Child Labour Tales Ruin Summer Fun
Brandon Sun “Small World” Column, Monday, August 8 / 11
Ah, summer! As they say, we Manitobans live under six feet of snow for six months of the year, so we should be able to enjoy the “fruits” of this season, whether in the fresh fruit variety, or fun activities such as fireworks.
Unfortunately, when you know the true story behind some of our summertime treats, you are not sure that you can enjoy them at all!
More and more, fireworks have become a staple of festivals, sports events and long weekend celebrations. There are international competitions to determine which nation has the best display, and then there are just plain neighbourhood events that draw a crowd of kids of all ages. News articles, however, tell us how fireworks are often manufactured by children in slave labour situations.
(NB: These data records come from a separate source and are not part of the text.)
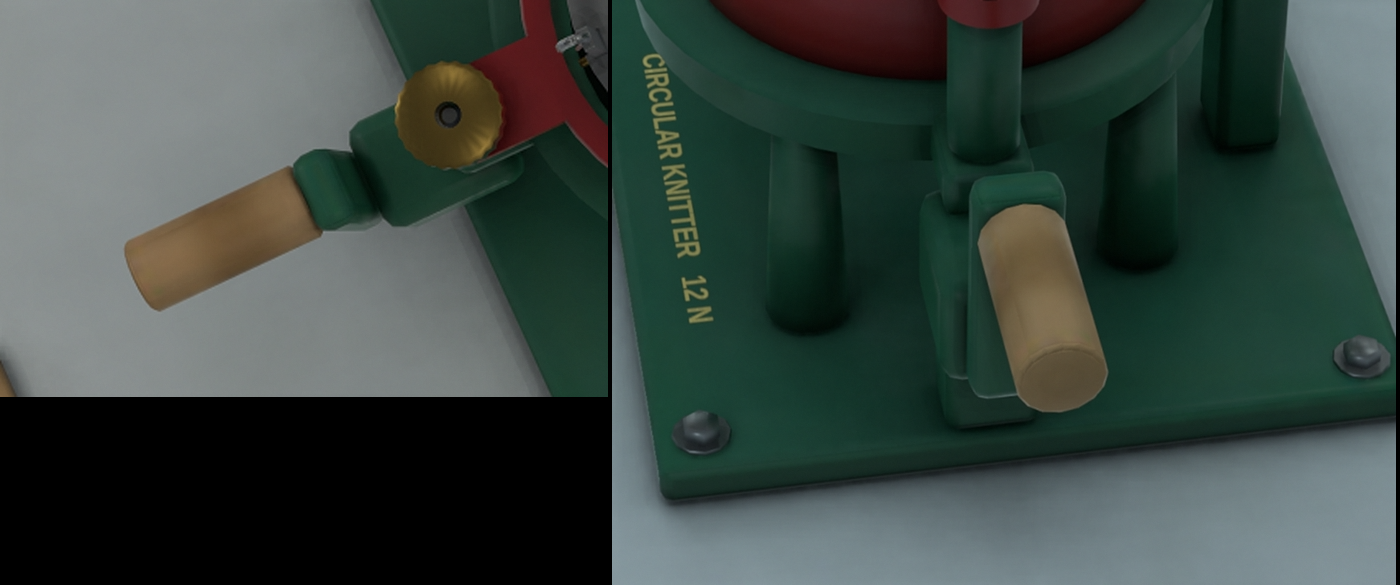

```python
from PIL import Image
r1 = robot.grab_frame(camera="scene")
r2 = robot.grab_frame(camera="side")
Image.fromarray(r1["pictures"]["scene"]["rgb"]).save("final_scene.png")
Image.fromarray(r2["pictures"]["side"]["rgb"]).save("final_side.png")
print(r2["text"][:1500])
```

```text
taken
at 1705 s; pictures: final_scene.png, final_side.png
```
In China, numerous fireworks factory explosions have been documented over the past twenty years, with children aged between seven and fifteen killed or injured.
One report is of a teacher who forced his young students to make fireworks in Hebei, while in Guilin, two men running a factory “employed” children after school to do the same. In both cases, children were killed or injured, the perpetrators were prosecuted, but coverage was hushed up.
In Guatemala, where many families live in abject poverty, fireworks are often made as a home cottage industry, but this is no less dangerous. Development organizations are trying to find safer work for these children and their parents, while ensuring that kids have the opportunity to go to school.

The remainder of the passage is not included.